Des problèmes nous sont aujourd'hui posés qui dépassent largement ceux des cancers infantiles. Nous vivons en effet une véritable révolution de l'industrie du médicament et du financement par cette dernière de la recherche et du développement.
La médecine de demain subdivisera les patients, notamment en cancérologie, en une multitude de groupes et de sous-groupes de plus en plus réduits pour choisir les traitements les plus efficaces et les moins toxiques. Cette évolution se produit alors que l'on constate un recul de l'innovation et des bénéfices de l'industrie pharmaceutique – la plupart des médicaments les plus vendus tombent en effet dans le domaine public. M. Aboud a eu raison de souligner qu'il serait paradoxal d'exonérer de la nouvelle contribution les laboratoires produisant des médicaments génériques, car ils ne font que bénéficier de la recherche des autres. L'industrie pharmaceutique met aujourd'hui sur le marché un nombre insuffisant de médicaments nouveaux pour compenser les pertes liées au transfert dans le domaine public de ses produits qui se vendent le mieux.
Plutôt que d'envisager la mise en place d'une nouvelle taxe, sachant qu'une partie importante sera affectée à sa collecte et servira à contrôler son utilisation, mieux vaudrait s'interroger sur les freins au développement de nouvelles molécules destinées à des populations peu nombreuses. Il faudrait par exemple réfléchir avec les instances de régulation afin qu'elles adoptent des critères d'essais moins exigeants et permettent qu'il soit possible, pour certaines pathologies, de bénéficier des dérogations accordées aux médicaments orphelins.

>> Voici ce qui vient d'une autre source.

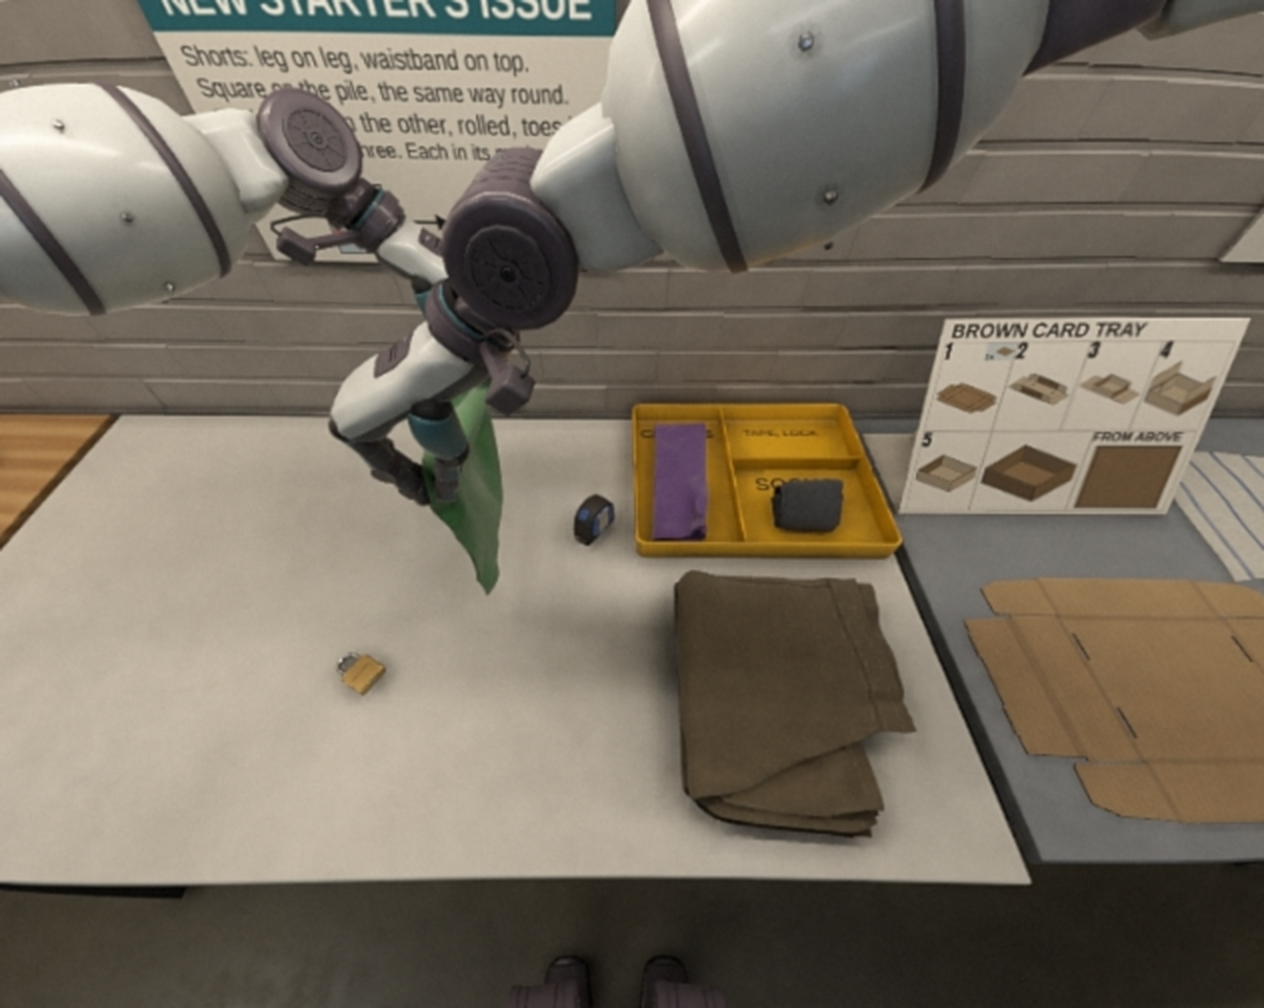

Nous devrions aussi nous interroger sur la question des brevets. Contrairement à ce qui se passe aux États-Unis, l'Office européen des brevets ne permet pas de breveter des méthodes de traitement ; or ces médicaments ciblés sont de plus en plus souvent prescrits après recours à des tests compagnons. L'on devrait également se poser des questions sur la durée de protection des brevets. Elle est aujourd'hui limitée à vingt ans à compter du dépôt alors que dix ans passent en général entre le dépôt du brevet et l'autorisation de mise sur le marché. Autrement dit, la protection n'est effective que durant dix ans ce qui est totalement insuffisant pour amortir les frais de recherche et de développement, sauf à accepter des prix du médicament insupportables pour l'assurance maladie.